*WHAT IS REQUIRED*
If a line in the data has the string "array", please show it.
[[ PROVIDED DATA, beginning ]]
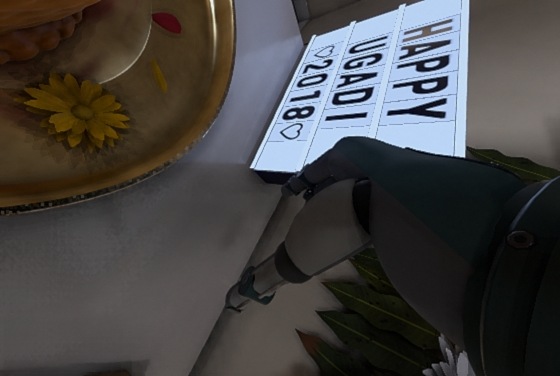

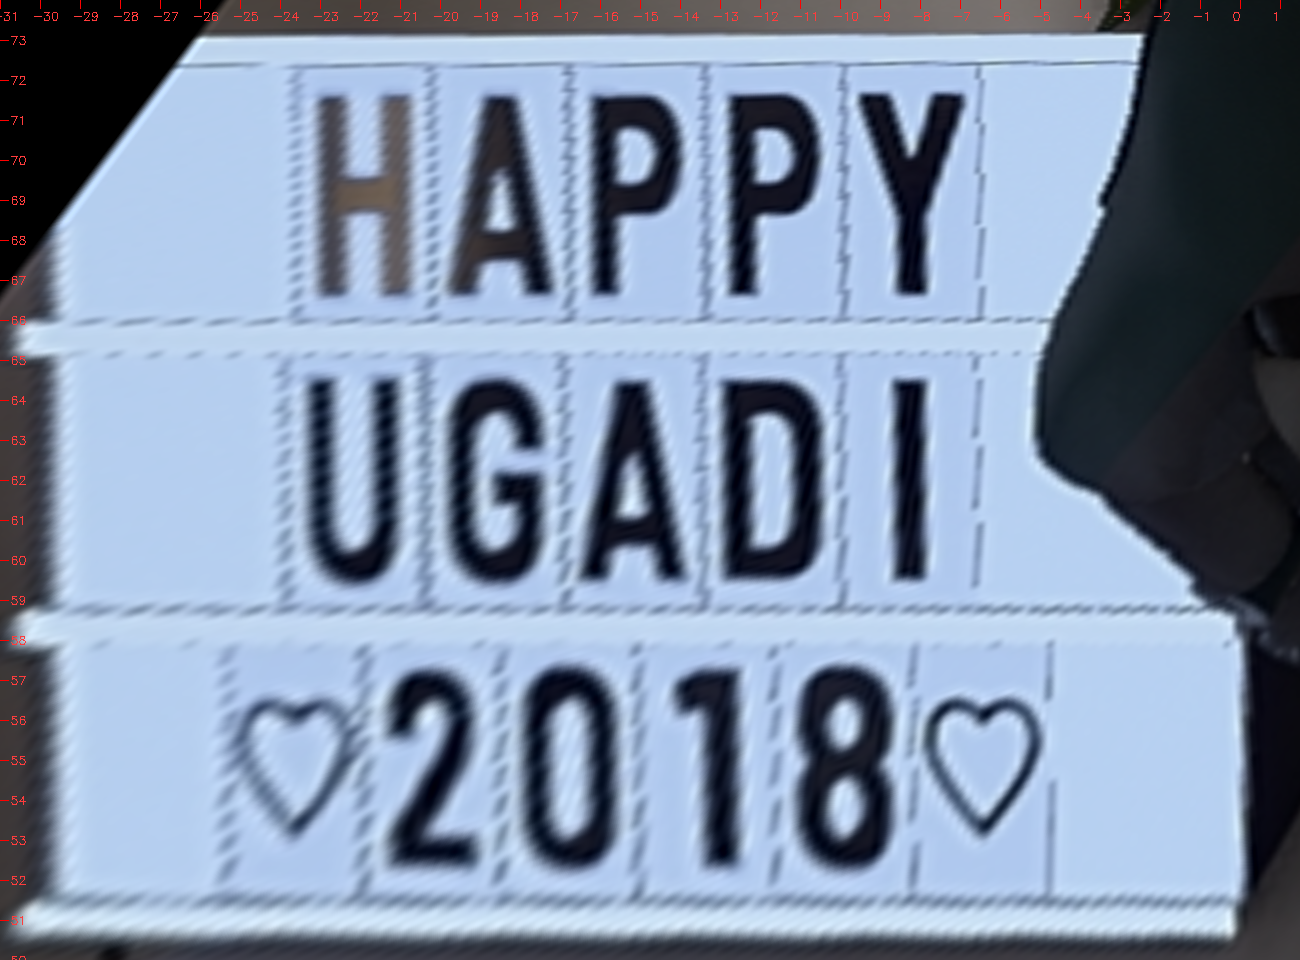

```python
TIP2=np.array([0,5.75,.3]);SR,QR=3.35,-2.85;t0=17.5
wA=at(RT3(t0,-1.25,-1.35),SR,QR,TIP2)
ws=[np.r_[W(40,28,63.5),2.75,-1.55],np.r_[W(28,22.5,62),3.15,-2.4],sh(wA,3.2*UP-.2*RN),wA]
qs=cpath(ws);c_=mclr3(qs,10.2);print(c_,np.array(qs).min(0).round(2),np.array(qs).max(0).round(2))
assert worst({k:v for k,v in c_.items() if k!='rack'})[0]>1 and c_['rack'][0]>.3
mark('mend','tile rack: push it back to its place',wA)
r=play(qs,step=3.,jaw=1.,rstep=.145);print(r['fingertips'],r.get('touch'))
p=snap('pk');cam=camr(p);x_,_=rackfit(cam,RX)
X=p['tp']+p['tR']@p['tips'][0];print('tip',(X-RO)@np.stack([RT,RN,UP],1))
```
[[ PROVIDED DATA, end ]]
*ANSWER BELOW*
TIP2=np.array([0,5.75,.3]);SR,QR=3.35,-2.85;t0=17.5
qs=cpath(ws);c_=mclr3(qs,10.2);print(c_,np.array(qs).min(0).round(2),np.array(qs).max(0).round(2))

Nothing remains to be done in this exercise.